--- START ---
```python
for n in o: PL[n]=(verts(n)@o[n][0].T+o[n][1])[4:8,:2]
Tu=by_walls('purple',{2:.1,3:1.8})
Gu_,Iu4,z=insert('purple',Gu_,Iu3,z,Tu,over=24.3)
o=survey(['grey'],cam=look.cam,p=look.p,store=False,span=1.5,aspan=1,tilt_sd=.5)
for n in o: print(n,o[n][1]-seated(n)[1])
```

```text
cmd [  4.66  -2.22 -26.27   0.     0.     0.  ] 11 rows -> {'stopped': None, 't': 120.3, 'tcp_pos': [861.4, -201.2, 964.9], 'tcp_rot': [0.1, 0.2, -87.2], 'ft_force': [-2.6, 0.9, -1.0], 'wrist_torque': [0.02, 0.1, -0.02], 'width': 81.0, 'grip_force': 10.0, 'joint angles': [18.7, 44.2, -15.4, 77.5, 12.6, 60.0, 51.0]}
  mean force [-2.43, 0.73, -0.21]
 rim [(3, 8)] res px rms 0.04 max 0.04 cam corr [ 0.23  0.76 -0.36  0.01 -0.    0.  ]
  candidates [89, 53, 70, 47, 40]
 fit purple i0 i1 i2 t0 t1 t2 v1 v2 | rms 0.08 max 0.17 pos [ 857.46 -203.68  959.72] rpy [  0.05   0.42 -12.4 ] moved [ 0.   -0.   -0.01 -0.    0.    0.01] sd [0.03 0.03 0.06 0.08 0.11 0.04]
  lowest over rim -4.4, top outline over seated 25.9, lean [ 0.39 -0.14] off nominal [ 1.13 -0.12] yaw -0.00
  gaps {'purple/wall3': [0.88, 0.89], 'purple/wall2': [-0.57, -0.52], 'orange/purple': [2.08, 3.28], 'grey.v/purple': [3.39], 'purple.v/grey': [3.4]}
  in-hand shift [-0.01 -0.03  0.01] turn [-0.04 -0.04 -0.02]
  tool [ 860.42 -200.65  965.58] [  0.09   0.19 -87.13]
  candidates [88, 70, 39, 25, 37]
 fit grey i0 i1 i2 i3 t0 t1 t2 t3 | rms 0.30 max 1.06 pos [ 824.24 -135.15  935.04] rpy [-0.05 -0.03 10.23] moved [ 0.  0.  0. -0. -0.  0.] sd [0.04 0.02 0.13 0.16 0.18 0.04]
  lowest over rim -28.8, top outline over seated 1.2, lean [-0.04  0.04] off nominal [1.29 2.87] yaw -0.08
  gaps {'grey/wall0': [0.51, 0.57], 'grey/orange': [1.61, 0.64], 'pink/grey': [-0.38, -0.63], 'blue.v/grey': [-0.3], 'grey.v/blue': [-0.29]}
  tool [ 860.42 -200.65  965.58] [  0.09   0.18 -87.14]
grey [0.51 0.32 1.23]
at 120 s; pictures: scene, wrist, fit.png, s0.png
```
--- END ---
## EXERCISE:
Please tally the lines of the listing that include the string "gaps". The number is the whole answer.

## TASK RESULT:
2